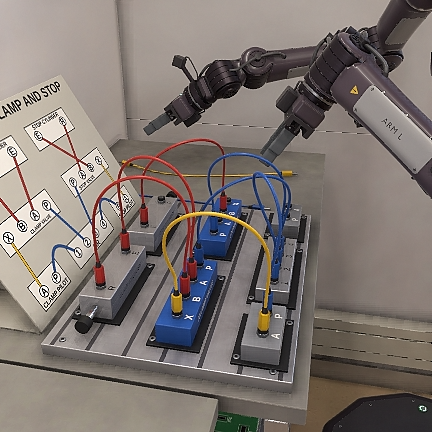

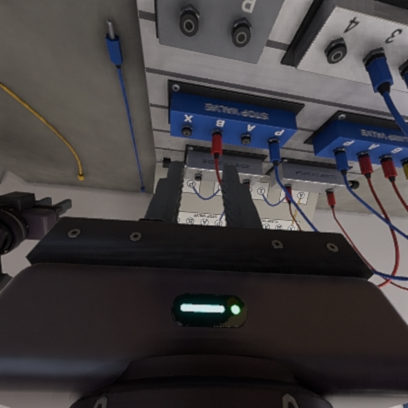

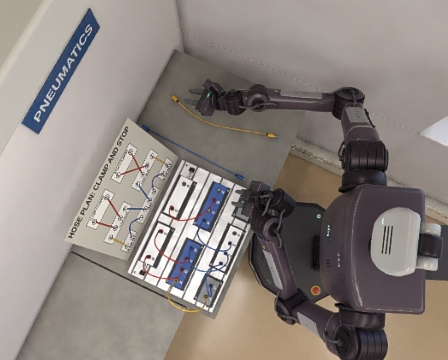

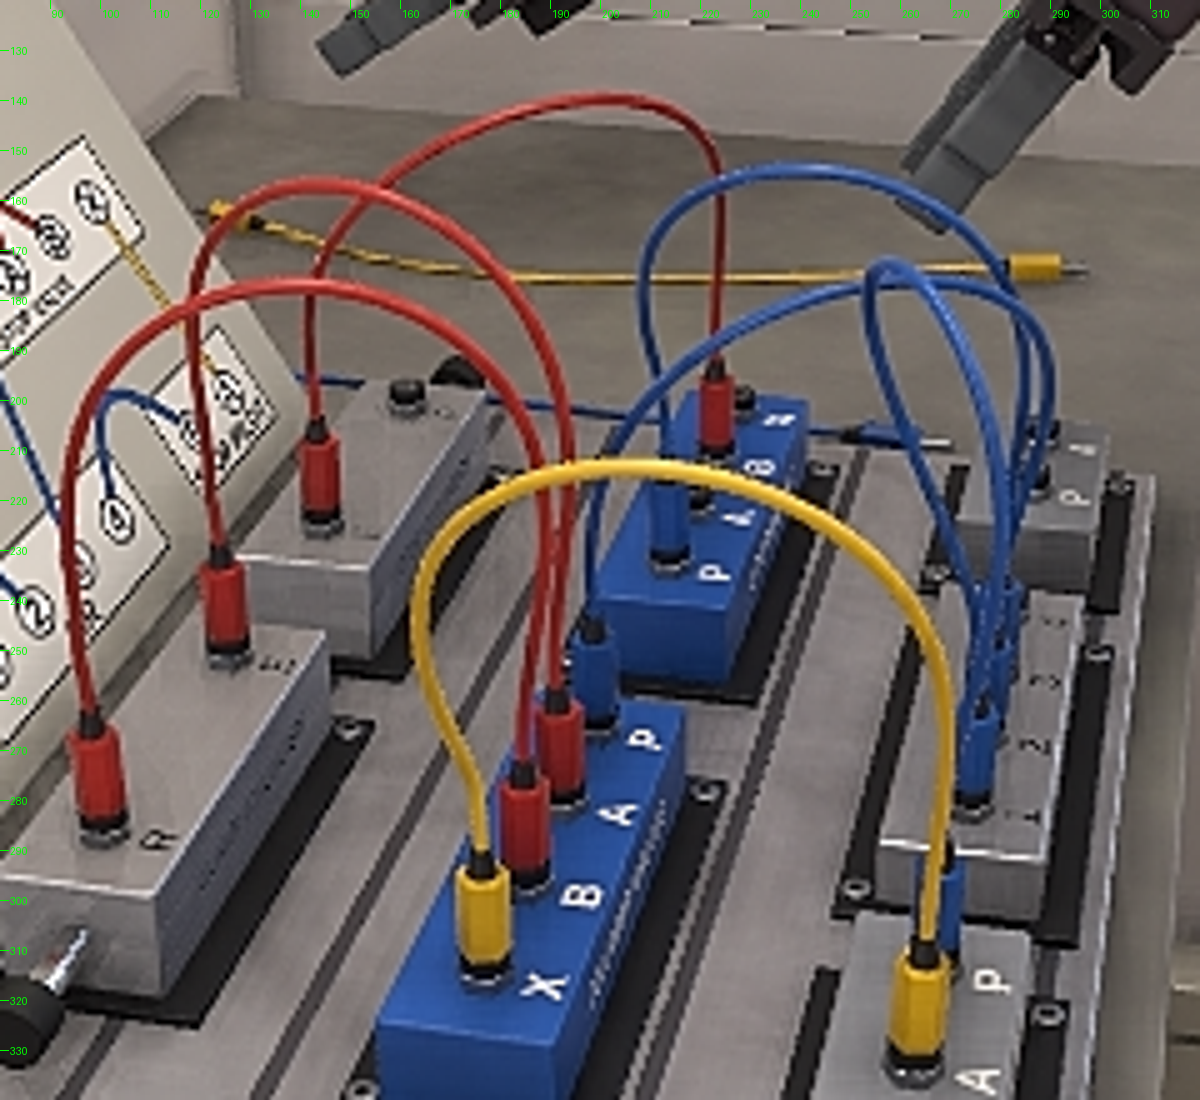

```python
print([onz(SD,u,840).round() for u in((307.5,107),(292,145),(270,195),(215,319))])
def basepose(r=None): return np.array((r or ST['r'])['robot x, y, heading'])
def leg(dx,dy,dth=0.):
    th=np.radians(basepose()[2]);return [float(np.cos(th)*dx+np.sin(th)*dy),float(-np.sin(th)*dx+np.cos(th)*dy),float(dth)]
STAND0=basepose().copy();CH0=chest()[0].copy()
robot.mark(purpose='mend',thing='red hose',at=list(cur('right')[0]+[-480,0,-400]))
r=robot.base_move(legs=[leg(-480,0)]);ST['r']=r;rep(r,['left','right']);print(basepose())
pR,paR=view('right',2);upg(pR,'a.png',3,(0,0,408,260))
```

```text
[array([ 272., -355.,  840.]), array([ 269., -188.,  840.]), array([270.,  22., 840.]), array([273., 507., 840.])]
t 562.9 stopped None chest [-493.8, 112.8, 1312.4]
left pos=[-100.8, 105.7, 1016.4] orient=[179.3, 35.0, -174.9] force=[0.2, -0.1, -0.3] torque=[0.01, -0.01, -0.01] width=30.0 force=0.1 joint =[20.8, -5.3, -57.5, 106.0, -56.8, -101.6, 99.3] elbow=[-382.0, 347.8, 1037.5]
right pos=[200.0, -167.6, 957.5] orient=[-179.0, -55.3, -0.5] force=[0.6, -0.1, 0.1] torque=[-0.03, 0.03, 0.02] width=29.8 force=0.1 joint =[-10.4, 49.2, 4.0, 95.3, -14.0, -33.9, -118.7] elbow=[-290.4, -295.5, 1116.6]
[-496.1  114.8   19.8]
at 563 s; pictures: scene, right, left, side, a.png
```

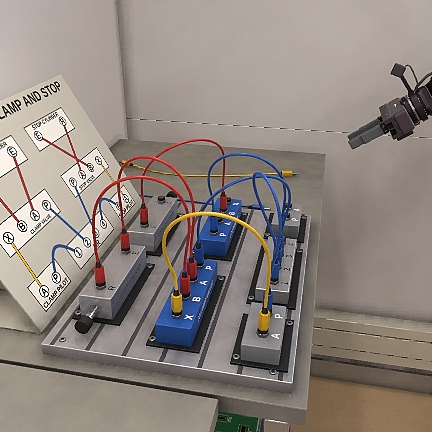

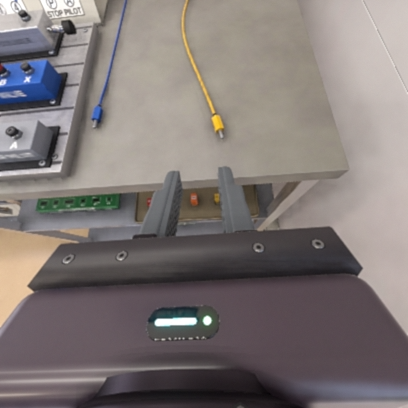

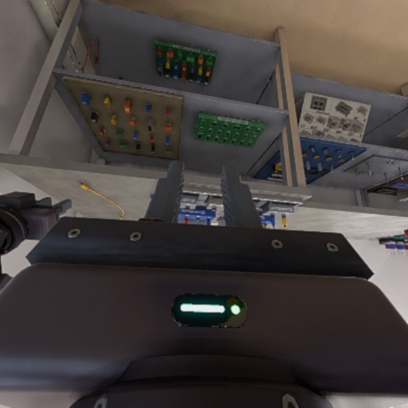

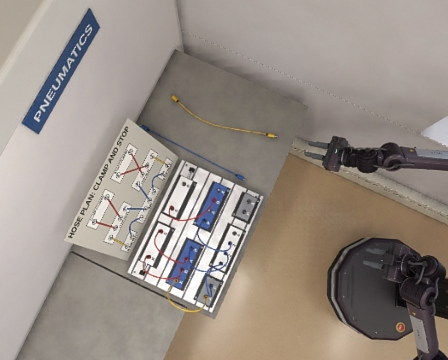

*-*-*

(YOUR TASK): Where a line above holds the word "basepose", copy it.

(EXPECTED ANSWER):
def basepose(r=None): return np.array((r or ST['r'])['robot x, y, heading'])
    th=np.radians(basepose()[2]);return [float(np.cos(th)*dx+np.sin(th)*dy),float(-np.sin(th)*dx+np.cos(th)*dy),float(dth)]
STAND0=basepose().copy();CH0=chest()[0].copy()
r=robot.base_move(legs=[leg(-480,0)]);ST['r']=r;rep(r,['left','right']);print(basepose())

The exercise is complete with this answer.